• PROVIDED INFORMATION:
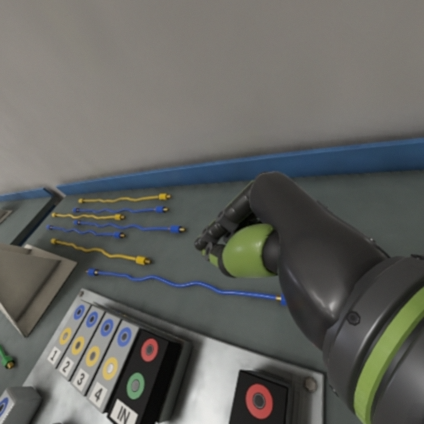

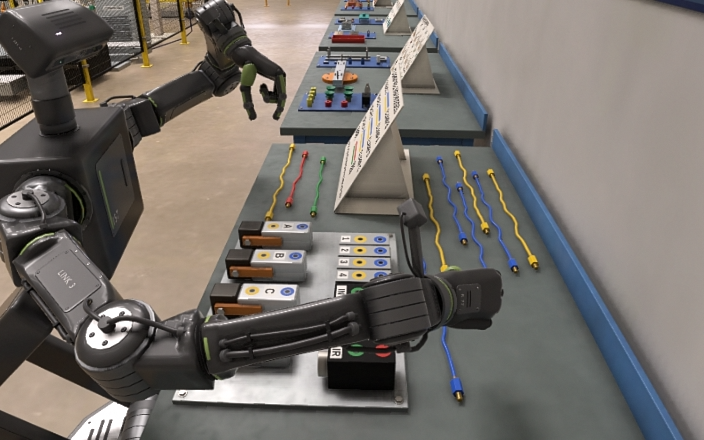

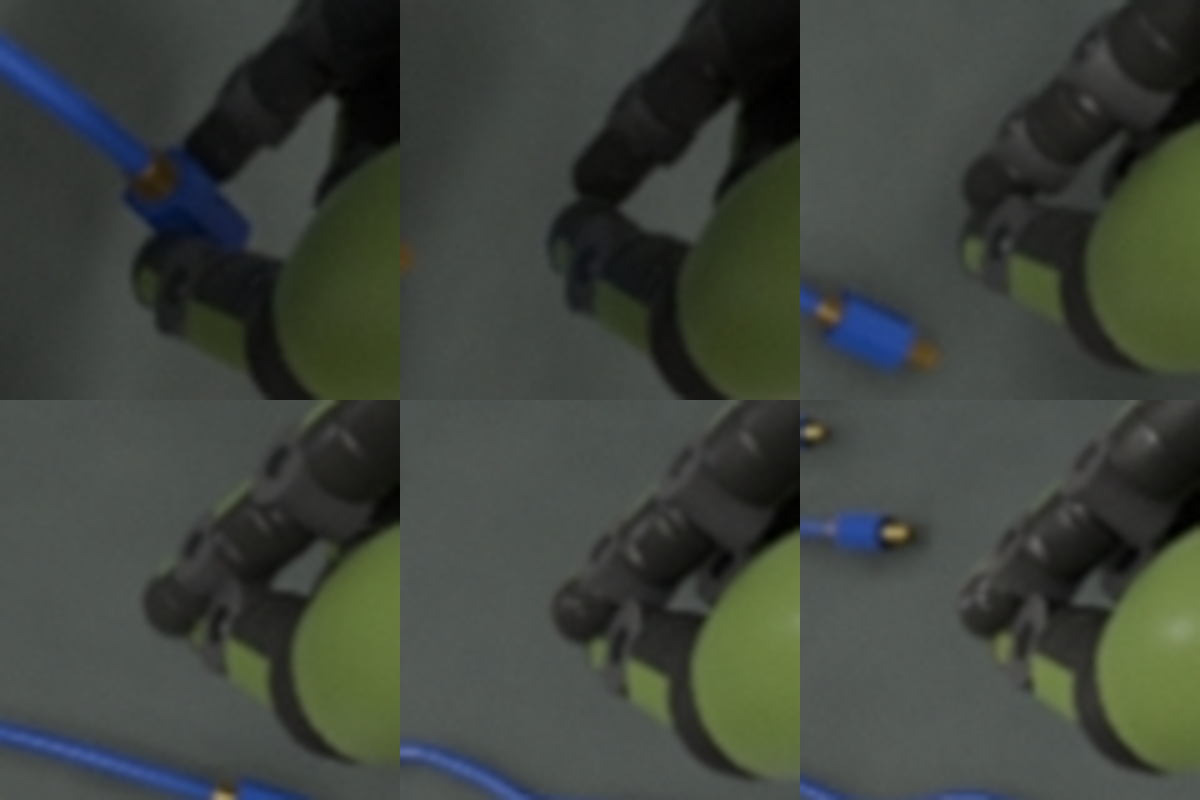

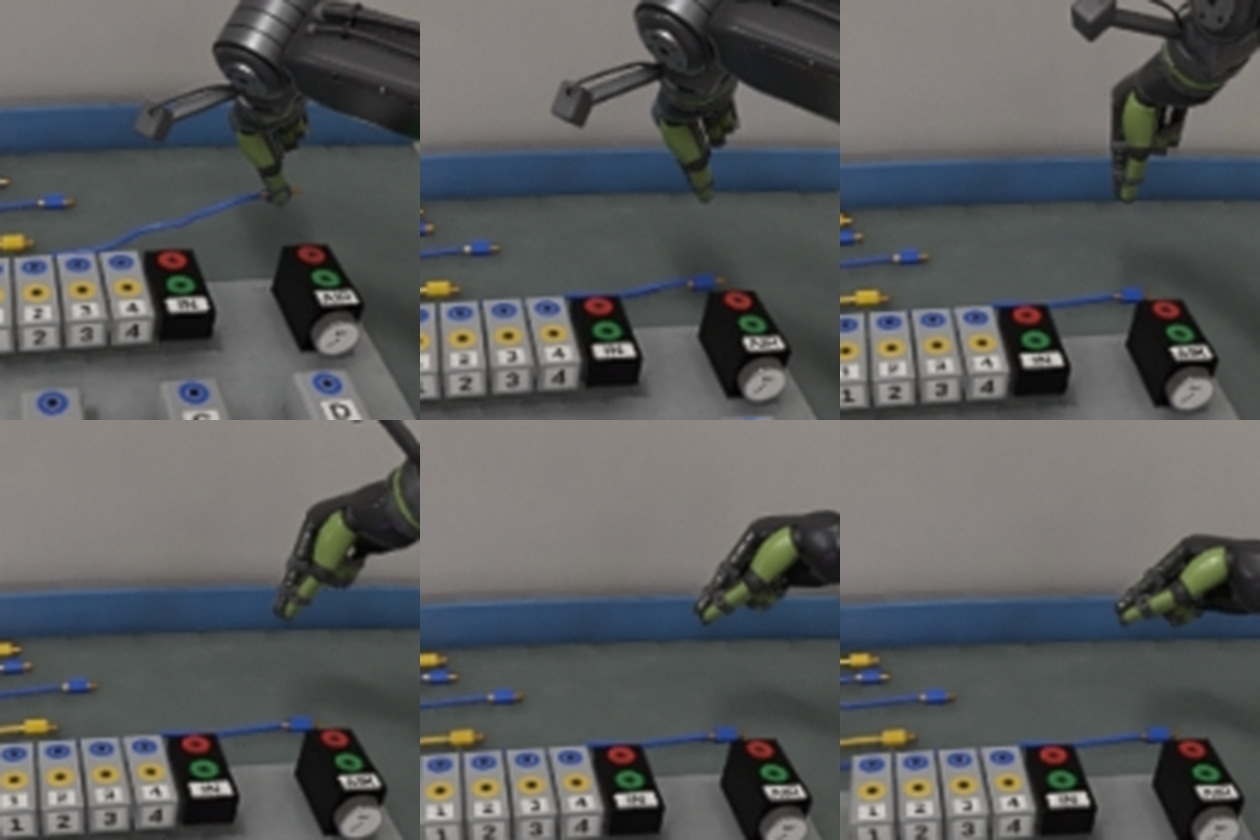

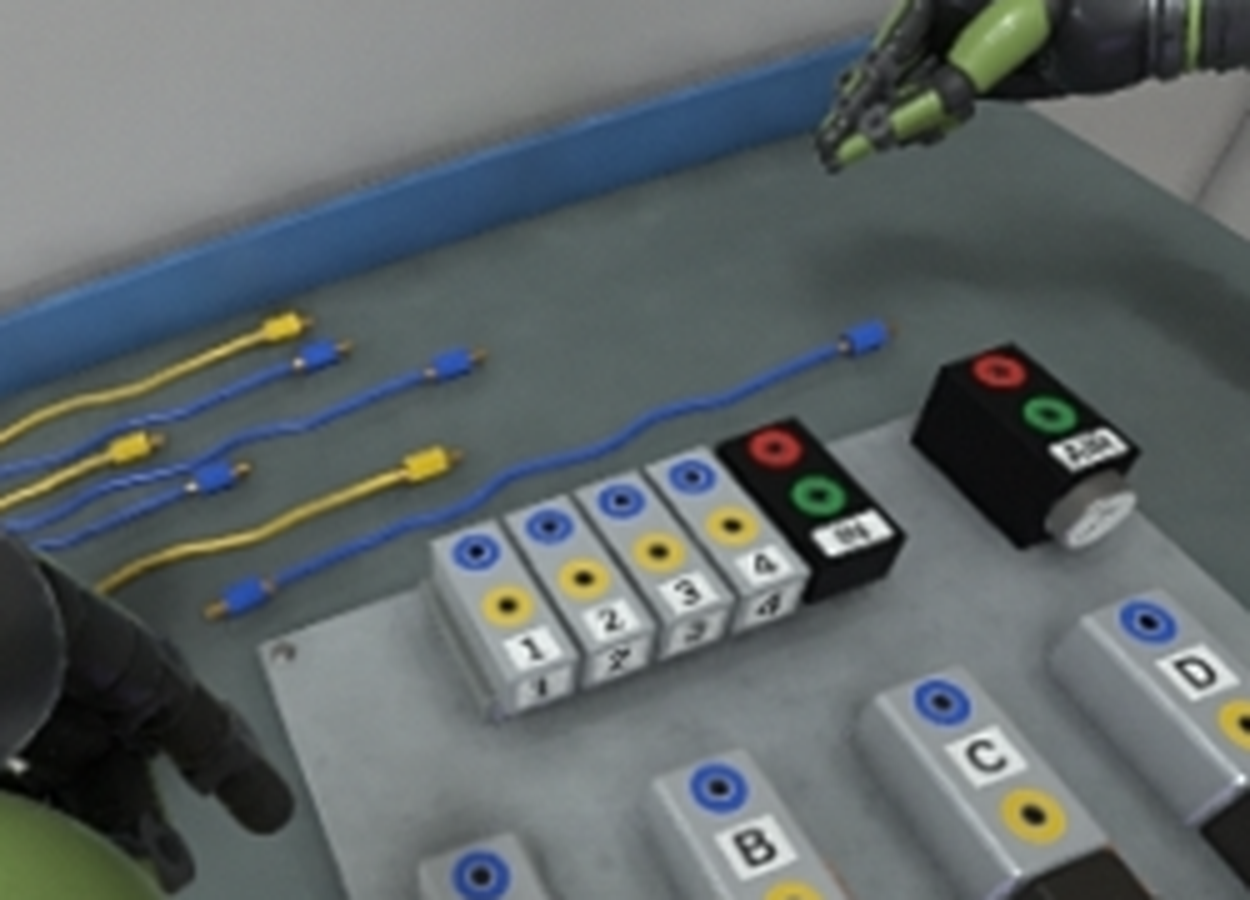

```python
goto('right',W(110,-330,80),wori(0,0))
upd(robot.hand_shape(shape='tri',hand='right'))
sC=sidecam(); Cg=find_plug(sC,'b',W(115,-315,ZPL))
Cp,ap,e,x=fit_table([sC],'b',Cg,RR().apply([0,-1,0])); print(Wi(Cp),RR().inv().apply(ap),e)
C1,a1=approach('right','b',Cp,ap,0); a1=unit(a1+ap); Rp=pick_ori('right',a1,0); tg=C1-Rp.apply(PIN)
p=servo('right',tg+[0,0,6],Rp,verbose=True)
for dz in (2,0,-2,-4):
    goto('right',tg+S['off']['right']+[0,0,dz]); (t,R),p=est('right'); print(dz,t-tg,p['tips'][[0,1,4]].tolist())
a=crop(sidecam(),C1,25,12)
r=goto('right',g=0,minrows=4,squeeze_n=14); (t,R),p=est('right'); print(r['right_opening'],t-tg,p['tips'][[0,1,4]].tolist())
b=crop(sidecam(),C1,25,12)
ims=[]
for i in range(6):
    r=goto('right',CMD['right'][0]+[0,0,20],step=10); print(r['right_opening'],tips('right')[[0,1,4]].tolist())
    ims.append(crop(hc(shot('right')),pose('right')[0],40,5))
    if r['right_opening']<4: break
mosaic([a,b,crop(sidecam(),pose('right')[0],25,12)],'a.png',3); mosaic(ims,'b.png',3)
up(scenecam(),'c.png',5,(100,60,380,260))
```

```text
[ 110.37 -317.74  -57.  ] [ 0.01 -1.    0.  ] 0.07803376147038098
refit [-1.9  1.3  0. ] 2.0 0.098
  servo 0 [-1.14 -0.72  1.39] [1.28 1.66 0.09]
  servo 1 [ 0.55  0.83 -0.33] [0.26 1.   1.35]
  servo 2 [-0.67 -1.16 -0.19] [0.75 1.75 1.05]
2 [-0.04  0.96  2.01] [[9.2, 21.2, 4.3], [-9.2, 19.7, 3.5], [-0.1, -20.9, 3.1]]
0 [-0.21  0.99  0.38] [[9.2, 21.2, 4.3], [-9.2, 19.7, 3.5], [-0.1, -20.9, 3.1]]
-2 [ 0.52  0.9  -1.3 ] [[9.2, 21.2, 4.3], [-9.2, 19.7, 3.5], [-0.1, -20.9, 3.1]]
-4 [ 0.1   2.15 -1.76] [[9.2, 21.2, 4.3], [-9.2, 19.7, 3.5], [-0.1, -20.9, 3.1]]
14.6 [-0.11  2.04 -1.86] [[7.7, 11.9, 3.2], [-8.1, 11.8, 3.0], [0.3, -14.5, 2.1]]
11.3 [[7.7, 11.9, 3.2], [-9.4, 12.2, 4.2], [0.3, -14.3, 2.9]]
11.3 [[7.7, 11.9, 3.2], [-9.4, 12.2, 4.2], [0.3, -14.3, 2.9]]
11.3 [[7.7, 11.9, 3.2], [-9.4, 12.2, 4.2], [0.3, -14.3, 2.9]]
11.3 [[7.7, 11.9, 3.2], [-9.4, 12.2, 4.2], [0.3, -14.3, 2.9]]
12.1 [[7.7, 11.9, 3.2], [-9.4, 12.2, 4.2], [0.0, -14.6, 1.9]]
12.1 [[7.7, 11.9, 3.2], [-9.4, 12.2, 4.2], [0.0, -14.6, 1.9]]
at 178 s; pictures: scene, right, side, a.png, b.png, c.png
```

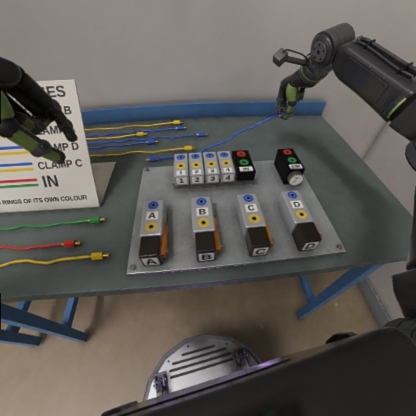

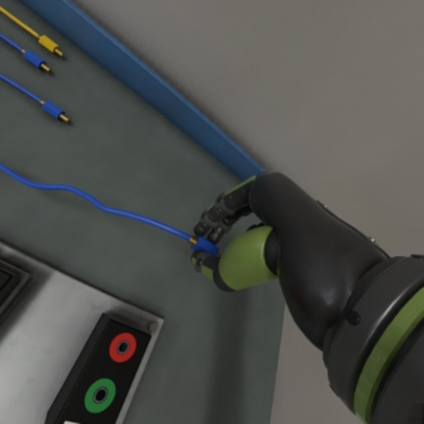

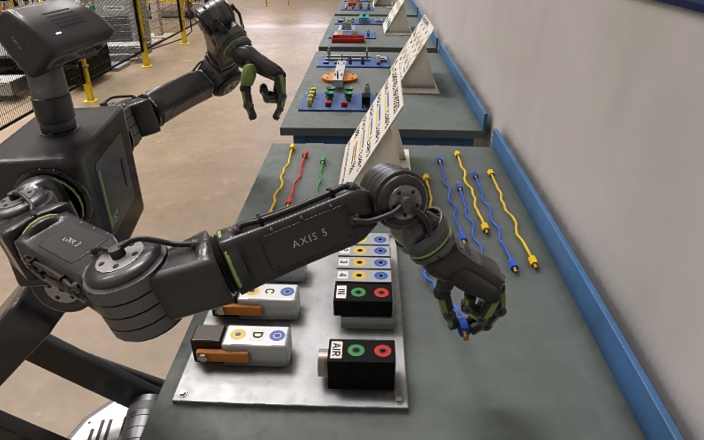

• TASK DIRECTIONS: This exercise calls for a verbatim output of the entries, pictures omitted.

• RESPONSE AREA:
```python
goto('right',W(110,-330,80),wori(0,0))
upd(robot.hand_shape(shape='tri',hand='right'))
sC=sidecam(); Cg=find_plug(sC,'b',W(115,-315,ZPL))
Cp,ap,e,x=fit_table([sC],'b',Cg,RR().apply([0,-1,0])); print(Wi(Cp),RR().inv().apply(ap),e)
C1,a1=approach('right','b',Cp,ap,0); a1=unit(a1+ap); Rp=pick_ori('right',a1,0); tg=C1-Rp.apply(PIN)
p=servo('right',tg+[0,0,6],Rp,verbose=True)
for dz in (2,0,-2,-4):
    goto('right',tg+S['off']['right']+[0,0,dz]); (t,R),p=est('right'); print(dz,t-tg,p['tips'][[0,1,4]].tolist())
a=crop(sidecam(),C1,25,12)
r=goto('right',g=0,minrows=4,squeeze_n=14); (t,R),p=est('right'); print(r['right_opening'],t-tg,p['tips'][[0,1,4]].tolist())
b=crop(sidecam(),C1,25,12)
ims=[]
for i in range(6):
    r=goto('right',CMD['right'][0]+[0,0,20],step=10); print(r['right_opening'],tips('right')[[0,1,4]].tolist())
    ims.append(crop(hc(shot('right')),pose('right')[0],40,5))
    if r['right_opening']<4: break
mosaic([a,b,crop(sidecam(),pose('right')[0],25,12)],'a.png',3); mosaic(ims,'b.png',3)
up(scenecam(),'c.png',5,(100,60,380,260))
```

```text
[ 110.37 -317.74  -57.  ] [ 0.01 -1.    0.  ] 0.07803376147038098
refit [-1.9  1.3  0. ] 2.0 0.098
  servo 0 [-1.14 -0.72  1.39] [1.28 1.66 0.09]
  servo 1 [ 0.55  0.83 -0.33] [0.26 1.   1.35]
  servo 2 [-0.67 -1.16 -0.19] [0.75 1.75 1.05]
2 [-0.04  0.96  2.01] [[9.2, 21.2, 4.3], [-9.2, 19.7, 3.5], [-0.1, -20.9, 3.1]]
0 [-0.21  0.99  0.38] [[9.2, 21.2, 4.3], [-9.2, 19.7, 3.5], [-0.1, -20.9, 3.1]]
-2 [ 0.52  0.9  -1.3 ] [[9.2, 21.2, 4.3], [-9.2, 19.7, 3.5], [-0.1, -20.9, 3.1]]
-4 [ 0.1   2.15 -1.76] [[9.2, 21.2, 4.3], [-9.2, 19.7, 3.5], [-0.1, -20.9, 3.1]]
14.6 [-0.11  2.04 -1.86] [[7.7, 11.9, 3.2], [-8.1, 11.8, 3.0], [0.3, -14.5, 2.1]]
11.3 [[7.7, 11.9, 3.2], [-9.4, 12.2, 4.2], [0.3, -14.3, 2.9]]
11.3 [[7.7, 11.9, 3.2], [-9.4, 12.2, 4.2], [0.3, -14.3, 2.9]]
11.3 [[7.7, 11.9, 3.2], [-9.4, 12.2, 4.2], [0.3, -14.3, 2.9]]
11.3 [[7.7, 11.9, 3.2], [-9.4, 12.2, 4.2], [0.3, -14.3, 2.9]]
12.1 [[7.7, 11.9, 3.2], [-9.4, 12.2, 4.2], [0.0, -14.6, 1.9]]
12.1 [[7.7, 11.9, 3.2], [-9.4, 12.2, 4.2], [0.0, -14.6, 1.9]]
at 178 s; pictures: scene, right, side, a.png, b.png, c.png
```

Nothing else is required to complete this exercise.